Newsom closed a section of Interstate 5 in Southern California “due to extreme life safety risk and distraction to drivers, including sudden unexpected and loud explosions.”

“Firing live rounds over a busy highway isn’t just wrong — it’s dangerous,” Newsom, a Democrat who has frequently sparred with the Trump administration, said in a statement.

Vance’s office disputed the claim that the demonstration was dangerous. William Martin, Vance’s communications director, said in a statement to CNN that the Marine Corps deemed the demonstration “an established and safe practice” and “part of routine training at Camp Pendleton.”

“If Gavin Newsom wants to oppose the training exercises that ensure our Armed Forces are the deadliest and most lethal fighting force in the world, then he can go right ahead,” Martin said. “It would come as no surprise that he would stoop so low considering his pathetic track record of failure as governor.”

In remarks from Camp Pendleton, Vance — the first Marine to serve as vice president — spoke of his time in the military, saying, “I would not be here today, I would not be the vice president of the United States, I would not be the man I am today were it not for those four years that I served in the Marine Corps.”

Vance enlisted in the military after high school, spending four years in the Marines and serving a tour in Iraq in 2005 as a combat correspondent.

In his remarks, he also focused on the Trump administration’s campaign against “woke” aspects of the military. “It is not our diversity that makes us stronger,” Vance said. “It is our common purpose, it is our common mission and it is the fact that every single person here bleeds Marine Corps green.”

Secretary of Defense Pete Hegseth, who took the podium before Vance, made a similar argument.

“I look out at this crowd, I see a lot of different types of faces. The truth is your diversity is not your strength. Never has been,” Hegseth said. “Your strength is in your unity of purpose.”

Since President Donald Trump returned to office in January, the Pentagon has cracked down on diversity initiatives and rolled back efforts made over the last decade attempting to eradicate toxic culture in the military.

During Saturday’s celebration, Vance also delivered a message from the president, acknowledging the weekslong government shutdown but placing blame on Democrats — particularly, Senate Minority Leader Chuck Schumer.

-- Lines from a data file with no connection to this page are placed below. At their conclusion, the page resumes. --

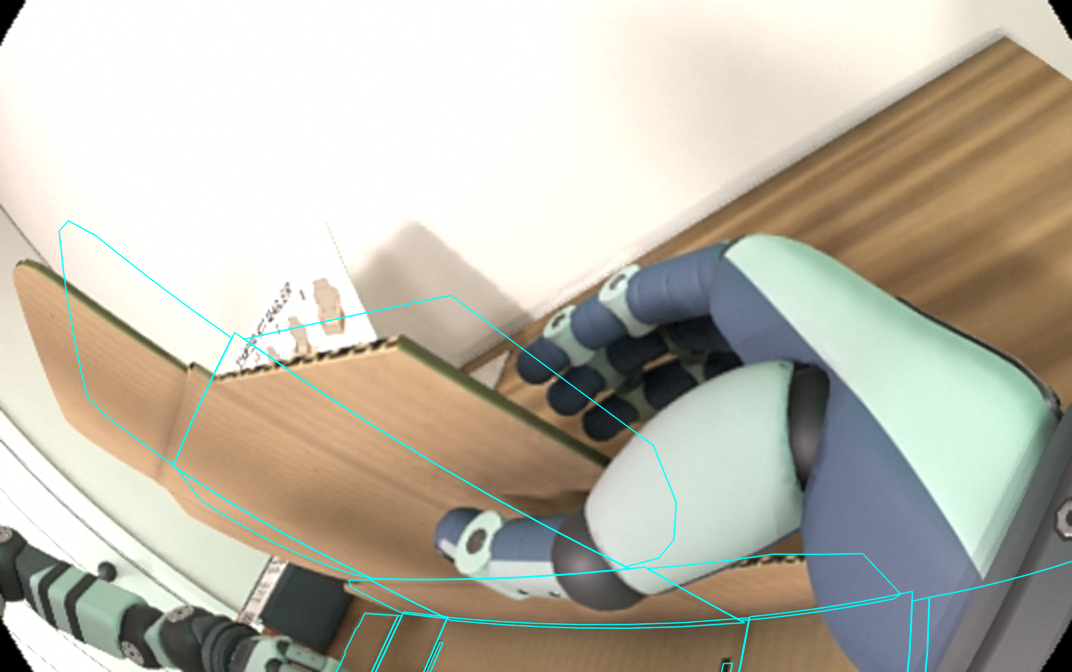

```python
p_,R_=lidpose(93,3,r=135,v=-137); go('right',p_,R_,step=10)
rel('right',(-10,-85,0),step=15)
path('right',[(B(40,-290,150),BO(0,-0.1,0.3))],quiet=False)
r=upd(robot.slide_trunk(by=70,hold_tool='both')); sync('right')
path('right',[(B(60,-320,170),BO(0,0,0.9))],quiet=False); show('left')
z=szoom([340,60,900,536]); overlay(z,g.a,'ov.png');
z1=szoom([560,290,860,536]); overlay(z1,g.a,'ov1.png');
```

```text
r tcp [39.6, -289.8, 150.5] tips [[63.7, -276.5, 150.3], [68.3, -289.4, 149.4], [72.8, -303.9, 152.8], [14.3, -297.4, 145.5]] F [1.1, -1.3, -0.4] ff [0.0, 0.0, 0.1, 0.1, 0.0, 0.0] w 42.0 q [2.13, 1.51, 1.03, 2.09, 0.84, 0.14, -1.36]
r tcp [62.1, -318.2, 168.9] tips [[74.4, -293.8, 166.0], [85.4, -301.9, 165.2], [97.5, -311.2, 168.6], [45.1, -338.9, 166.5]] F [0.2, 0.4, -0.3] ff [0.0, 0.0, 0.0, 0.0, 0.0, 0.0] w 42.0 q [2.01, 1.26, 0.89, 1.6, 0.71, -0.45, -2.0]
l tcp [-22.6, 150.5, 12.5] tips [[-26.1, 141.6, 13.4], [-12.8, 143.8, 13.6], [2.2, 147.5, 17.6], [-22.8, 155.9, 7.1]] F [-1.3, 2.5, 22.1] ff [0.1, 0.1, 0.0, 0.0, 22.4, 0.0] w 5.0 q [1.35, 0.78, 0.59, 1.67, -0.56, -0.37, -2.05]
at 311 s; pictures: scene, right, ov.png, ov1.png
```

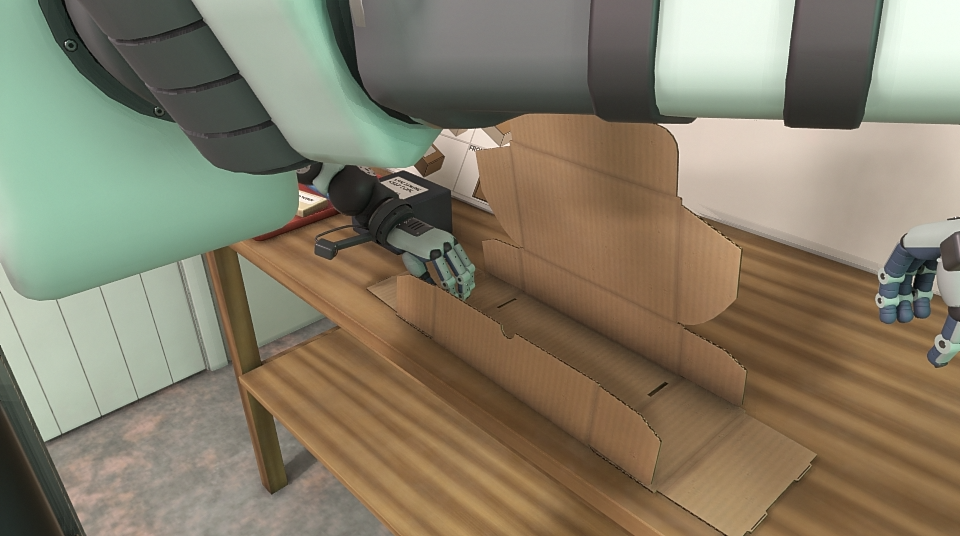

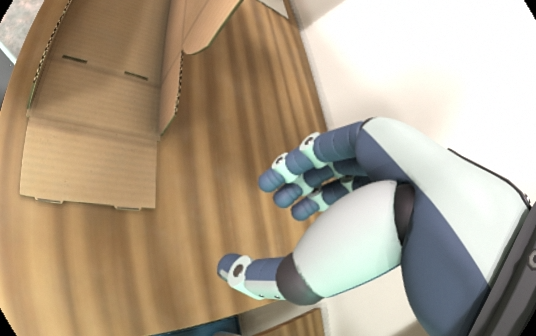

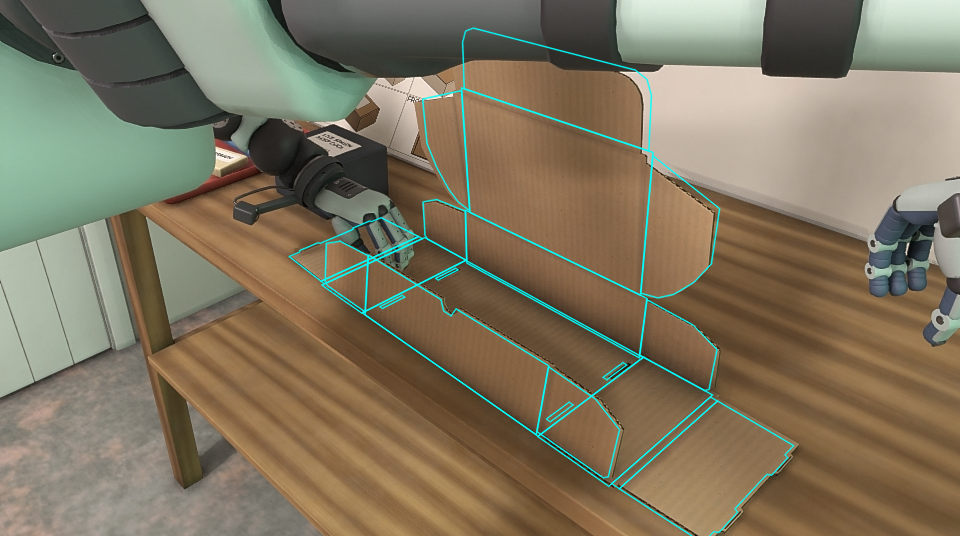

“I bring greetings today from our commander in chief, Donald J. Trump, and he wanted me to tell each and every single one of you that he’s proud of you, that he loves you and that despite the Schumer shutdown, he is going to do everything he can to make sure you get paid exactly as you deserve,” Vance said.

As CNN has reported, as thousands of federal workers remain furloughed or are working without pay, the Department of Defense is continuing to pay troops by using “unobligated research development testing and evaluation funds.”